On a remote production server I have a directory that has more than 15 Terabytes of data. Also, in addition to Linux permission, ACLs are heavily used to allow departments, users, and daemons fine tuned access.
For our CI/CD pipeline and automated testing, I need to test how changes to these permissions affect the system, but before I can do that, I need a clone of what's on production in the test environment.
I obviously can't clone 15 Terabyte of data, and I really don't care about the data, I just care about the meta data (filenames, permissions, timestamps - basically all the info ls -lah
returns.)
It's easy to see what I'm trying to do with how I'm using rsync
:
rsync -aAr --include='*/' --exclude='*' [email protected]:/my/directory/ /test/directory/
This gives me exactly what I need from a directory standpoint. If rsync
had an option to allow files to be copied over with 0 content but filenames and attributes intact, problem solved. (Does it?)

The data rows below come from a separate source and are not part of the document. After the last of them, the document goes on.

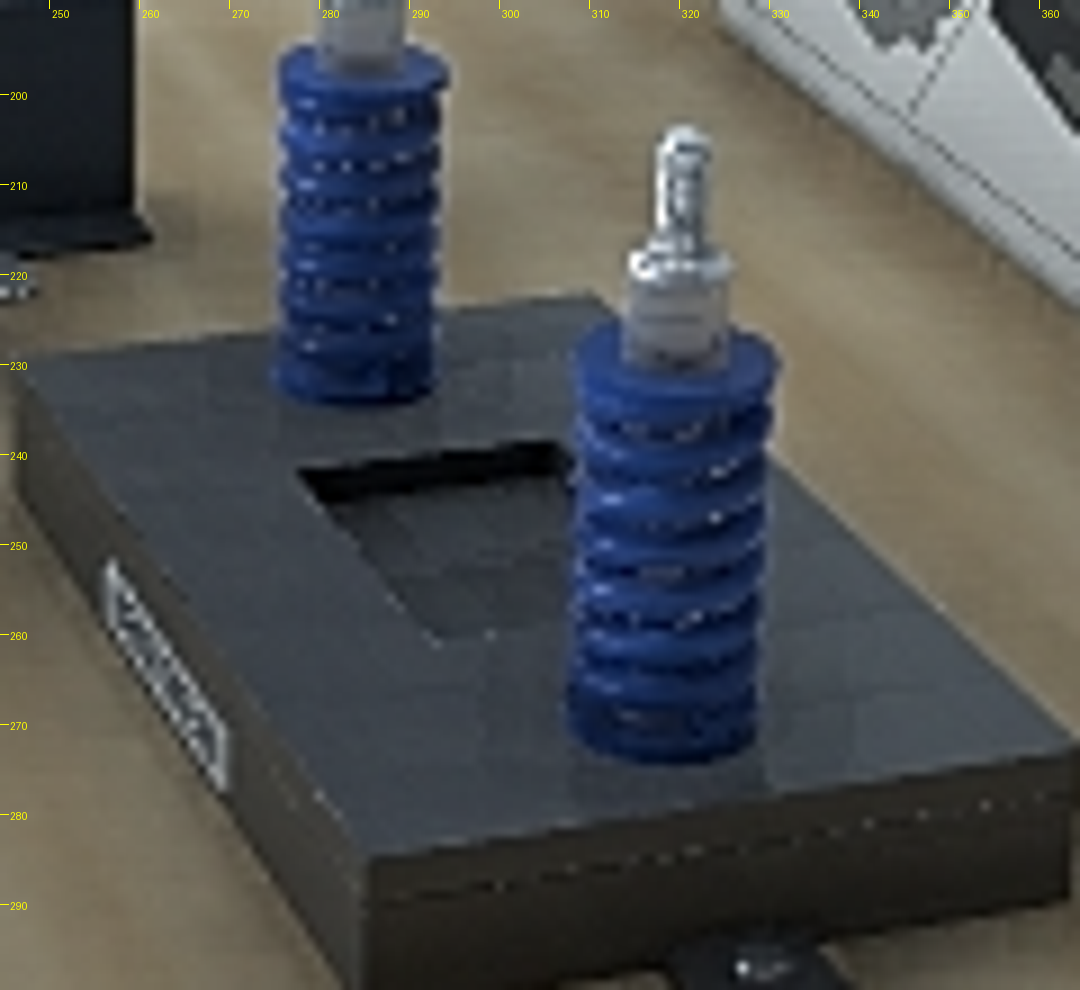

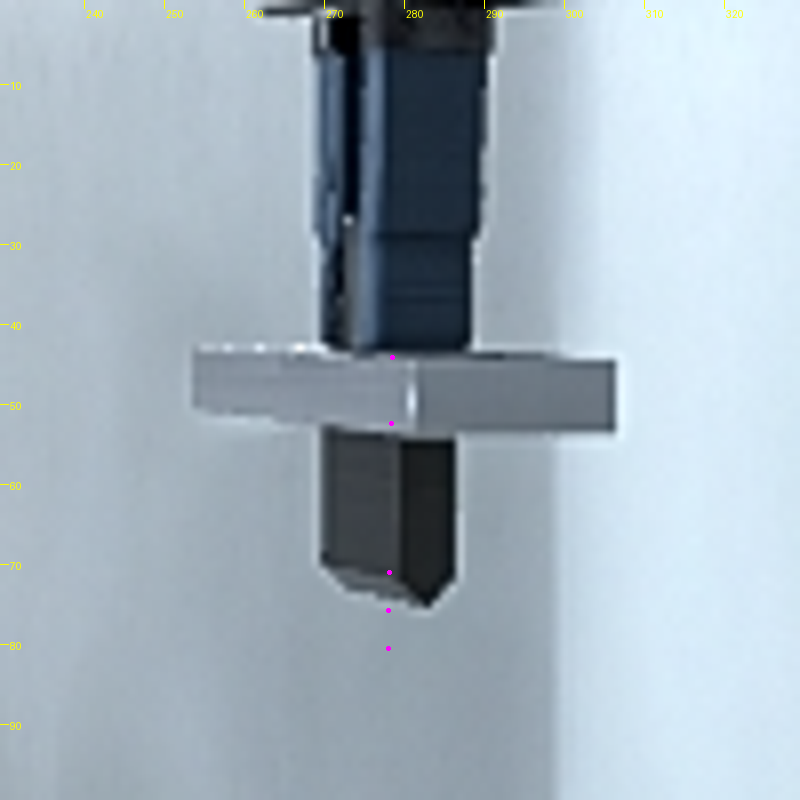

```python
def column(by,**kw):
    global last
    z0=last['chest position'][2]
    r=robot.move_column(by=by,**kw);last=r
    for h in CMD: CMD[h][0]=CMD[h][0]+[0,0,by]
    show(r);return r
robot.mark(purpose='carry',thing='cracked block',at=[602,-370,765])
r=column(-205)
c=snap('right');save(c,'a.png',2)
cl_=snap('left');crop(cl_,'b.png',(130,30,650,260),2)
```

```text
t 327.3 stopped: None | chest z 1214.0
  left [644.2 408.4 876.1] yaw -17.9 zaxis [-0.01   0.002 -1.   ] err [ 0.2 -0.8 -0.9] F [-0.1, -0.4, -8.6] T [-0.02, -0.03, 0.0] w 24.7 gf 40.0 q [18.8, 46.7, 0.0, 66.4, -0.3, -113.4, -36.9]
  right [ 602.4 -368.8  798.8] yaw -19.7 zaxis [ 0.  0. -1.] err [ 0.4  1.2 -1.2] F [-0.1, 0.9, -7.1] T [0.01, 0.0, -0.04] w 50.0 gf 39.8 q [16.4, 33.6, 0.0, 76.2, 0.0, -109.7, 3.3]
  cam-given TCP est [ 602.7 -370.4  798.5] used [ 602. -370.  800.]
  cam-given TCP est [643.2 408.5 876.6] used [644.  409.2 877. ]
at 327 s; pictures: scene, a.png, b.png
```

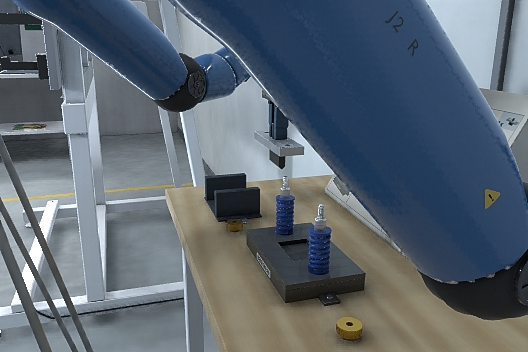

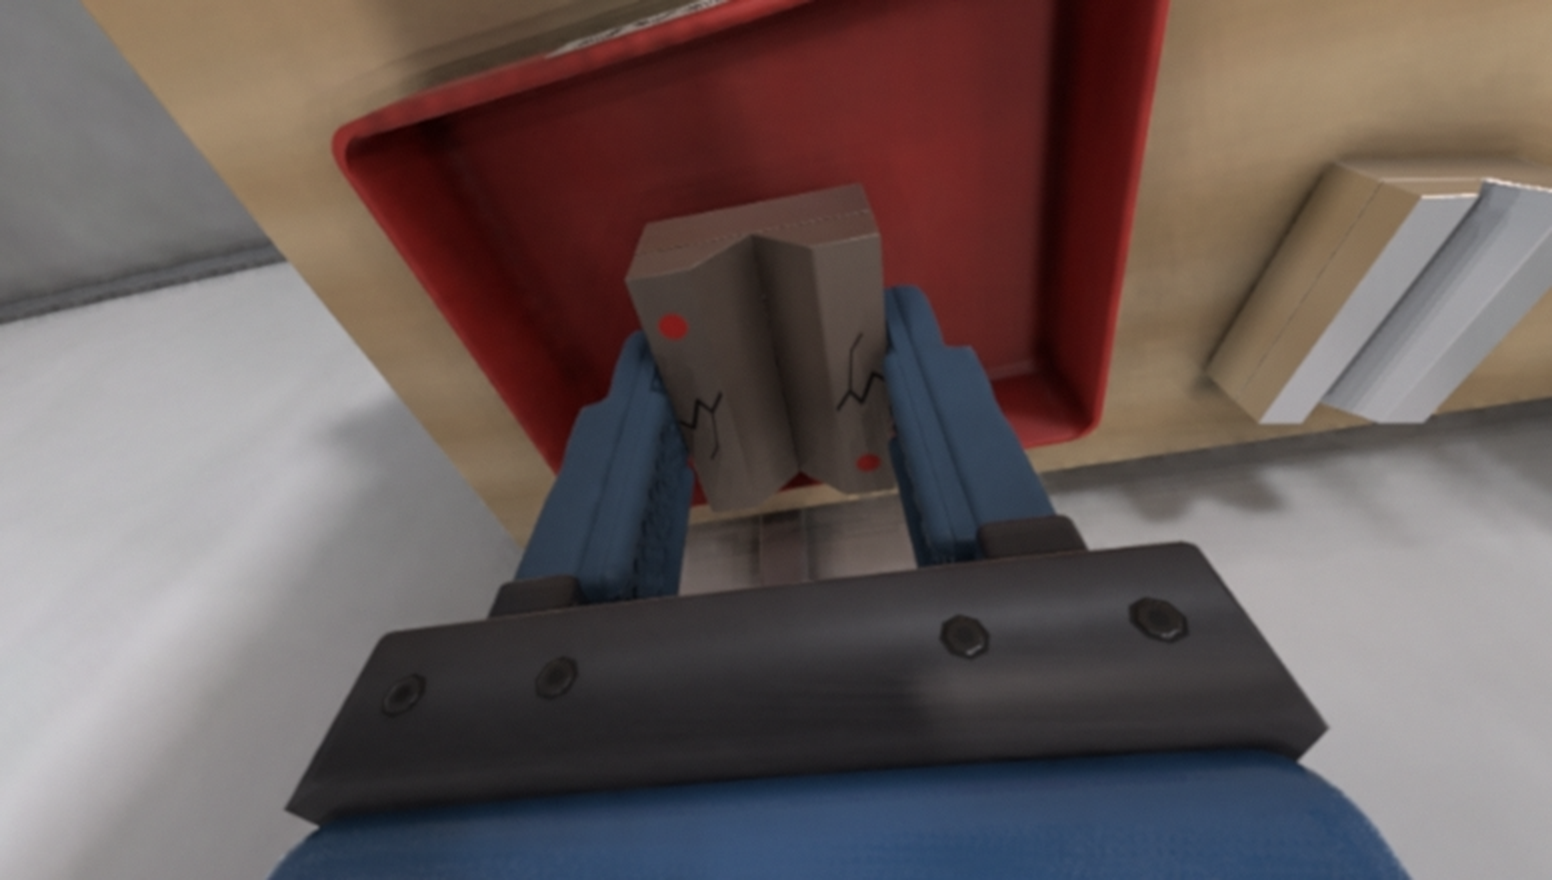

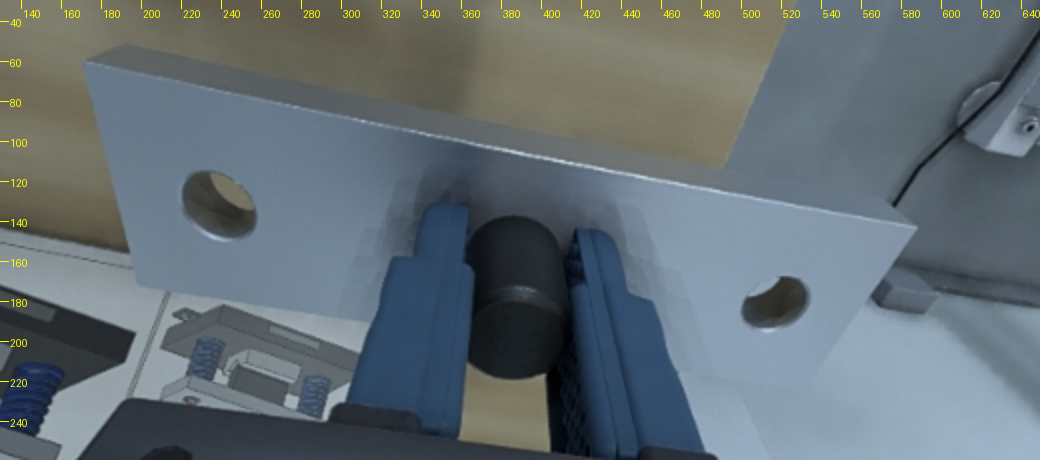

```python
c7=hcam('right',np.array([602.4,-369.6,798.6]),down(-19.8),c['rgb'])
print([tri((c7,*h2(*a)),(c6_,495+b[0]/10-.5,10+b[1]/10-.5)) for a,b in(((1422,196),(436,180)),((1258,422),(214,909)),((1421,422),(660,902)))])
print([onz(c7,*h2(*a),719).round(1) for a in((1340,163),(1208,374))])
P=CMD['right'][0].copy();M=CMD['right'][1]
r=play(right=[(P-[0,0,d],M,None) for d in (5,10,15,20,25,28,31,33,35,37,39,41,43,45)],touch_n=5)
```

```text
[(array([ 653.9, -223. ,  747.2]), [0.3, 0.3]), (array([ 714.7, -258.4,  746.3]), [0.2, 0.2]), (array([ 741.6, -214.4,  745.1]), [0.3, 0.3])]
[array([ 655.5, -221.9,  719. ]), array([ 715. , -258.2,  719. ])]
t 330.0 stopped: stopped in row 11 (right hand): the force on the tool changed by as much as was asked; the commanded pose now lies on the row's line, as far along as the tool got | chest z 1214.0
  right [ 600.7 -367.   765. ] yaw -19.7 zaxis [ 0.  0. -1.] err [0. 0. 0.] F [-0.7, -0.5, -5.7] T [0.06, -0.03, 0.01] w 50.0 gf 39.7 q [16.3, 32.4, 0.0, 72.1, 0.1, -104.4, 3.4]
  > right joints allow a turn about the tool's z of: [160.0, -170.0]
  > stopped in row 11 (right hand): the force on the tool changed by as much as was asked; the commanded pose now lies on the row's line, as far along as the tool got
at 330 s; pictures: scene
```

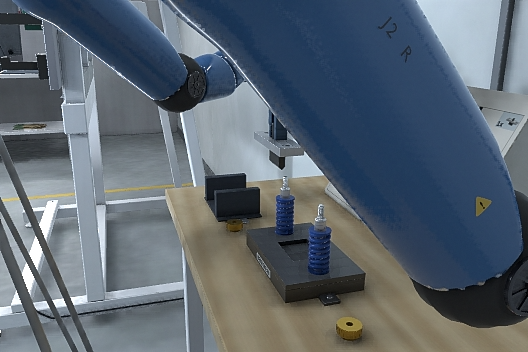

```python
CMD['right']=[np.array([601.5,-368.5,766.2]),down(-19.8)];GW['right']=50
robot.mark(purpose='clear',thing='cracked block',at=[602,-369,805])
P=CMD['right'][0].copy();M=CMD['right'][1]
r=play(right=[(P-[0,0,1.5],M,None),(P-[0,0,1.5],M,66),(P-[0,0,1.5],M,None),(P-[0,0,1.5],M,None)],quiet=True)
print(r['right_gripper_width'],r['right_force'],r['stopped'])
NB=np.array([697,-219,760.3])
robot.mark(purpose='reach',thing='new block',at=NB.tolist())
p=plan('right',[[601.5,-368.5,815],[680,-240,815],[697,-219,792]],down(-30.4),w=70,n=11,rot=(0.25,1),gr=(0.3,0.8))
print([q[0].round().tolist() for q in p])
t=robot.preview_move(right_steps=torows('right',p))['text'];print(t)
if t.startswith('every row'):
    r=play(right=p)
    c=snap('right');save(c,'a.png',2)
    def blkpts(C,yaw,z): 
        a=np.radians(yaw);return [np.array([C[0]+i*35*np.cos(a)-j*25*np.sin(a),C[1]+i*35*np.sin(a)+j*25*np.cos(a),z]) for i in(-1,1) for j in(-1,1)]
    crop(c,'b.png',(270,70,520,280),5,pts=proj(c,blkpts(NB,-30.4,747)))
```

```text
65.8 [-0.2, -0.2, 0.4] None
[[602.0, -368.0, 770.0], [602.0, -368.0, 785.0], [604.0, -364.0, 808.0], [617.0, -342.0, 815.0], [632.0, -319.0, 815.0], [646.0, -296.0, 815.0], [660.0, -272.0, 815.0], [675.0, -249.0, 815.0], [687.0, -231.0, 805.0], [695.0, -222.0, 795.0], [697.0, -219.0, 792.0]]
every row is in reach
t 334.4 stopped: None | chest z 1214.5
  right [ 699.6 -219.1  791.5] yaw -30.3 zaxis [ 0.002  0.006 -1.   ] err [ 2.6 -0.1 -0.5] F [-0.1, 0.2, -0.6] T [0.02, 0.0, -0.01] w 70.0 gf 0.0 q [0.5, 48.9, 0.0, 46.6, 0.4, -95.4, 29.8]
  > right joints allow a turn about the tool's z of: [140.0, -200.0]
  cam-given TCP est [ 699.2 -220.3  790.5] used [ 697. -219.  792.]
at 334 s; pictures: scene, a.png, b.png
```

For now, after I run the above rsync command for the directories, here is how I'm approaching this.
ssh [email protected] 'find /my/directory -type f -exec ls -lah {} \;' > my.production.directory.files.txt
This gives me a local file where the contents contain lines of data like this:
-rwxrwxrwx 1 owner group 15K Oct 13 10:07 /my/directory/jobs.txt
That has 9 fields, and I'm passing it to awk and bash:
cat my.production.directory.files.txt | awk '{print "touch " $9 " && chown "$3":"$4" "$9}' | bash
I feel like there has to be a better way. before I filter that file through other commands to apply chmod
and the original timestamps, isn't there a more efficient way to do this? Something like cp
has with --attributes-only
like touch
and chown
can do with --reference, except against a remote file system?
Note, the answer must be executed directly on the command line. I cannot upload or rely on any scripts. Also, I know getfacl -R and setfacl will restore the permissions, but it does not restore timestamp and non-permissions related file data (that I'm aware.)
cp --attributes-only
within the remote system and then download the copy to the local?